Ryan smiled. “If you don’t wish to be noticed, don’t do anything to be noticed. Every business has its ins and outs.”

“That woman,” Linda said, “the blonde in Vegas, wasn’t she a bit young?”

“She was thirty-two, not all that much younger than you.”

“I see,” Linda said. “I suppose you could tell her age from her fake boobs?”

“It’s a gift, what can I tell ya.”

“And it’s your judgment that I’m older?”

“Yes. But I like older women.”

“Oh.”

“I meant that as a compliment.”

“And how does, you’re an older woman become a compliment?”

“Older women laugh when something is funny. So many younger women have this incessant need to giggle after everything they say, funny or not, as if the giggle was some form of punctuation. Then, after the giggle, they use a head flip or a hand to move their hair.”

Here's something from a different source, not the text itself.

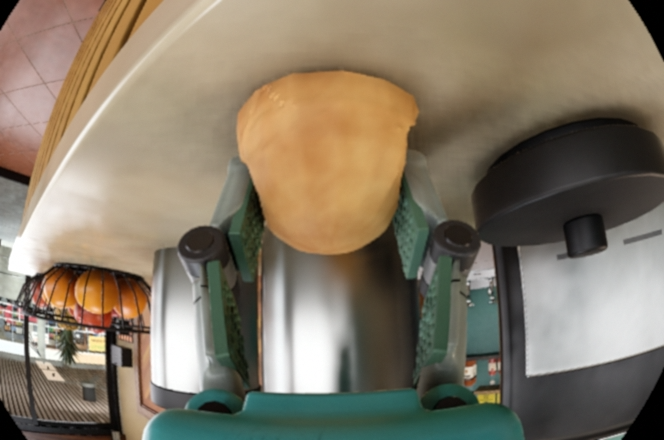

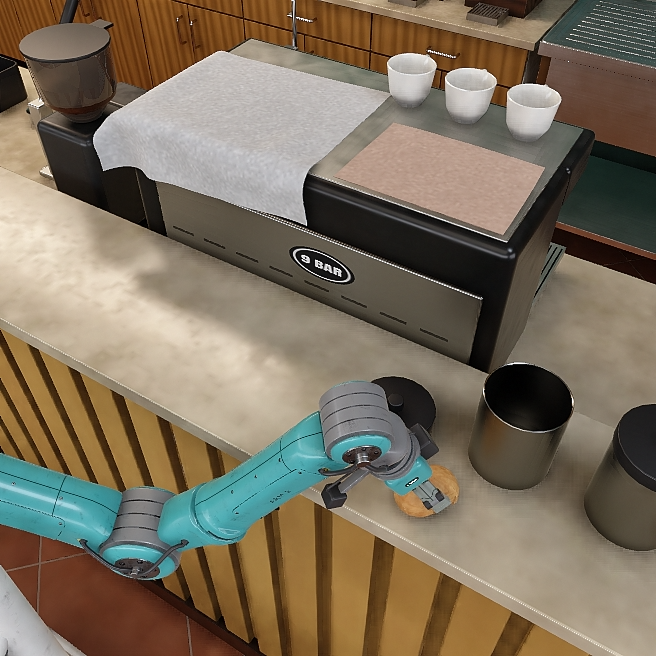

The waiter stopped to take their order. Linda chose a steak, Ryan a buffalo burger. He then told the waiter to immediately bring another round of drinks.

“Why do you drink so much?” Linda asked.

“To better stomach my fellow man.”

“And women?”

“And women.”

“And yourself?”

“Particularly myself.”

“So, to go back to where we were before the waiter interrupted, I’m more appealing because I don’t giggle?”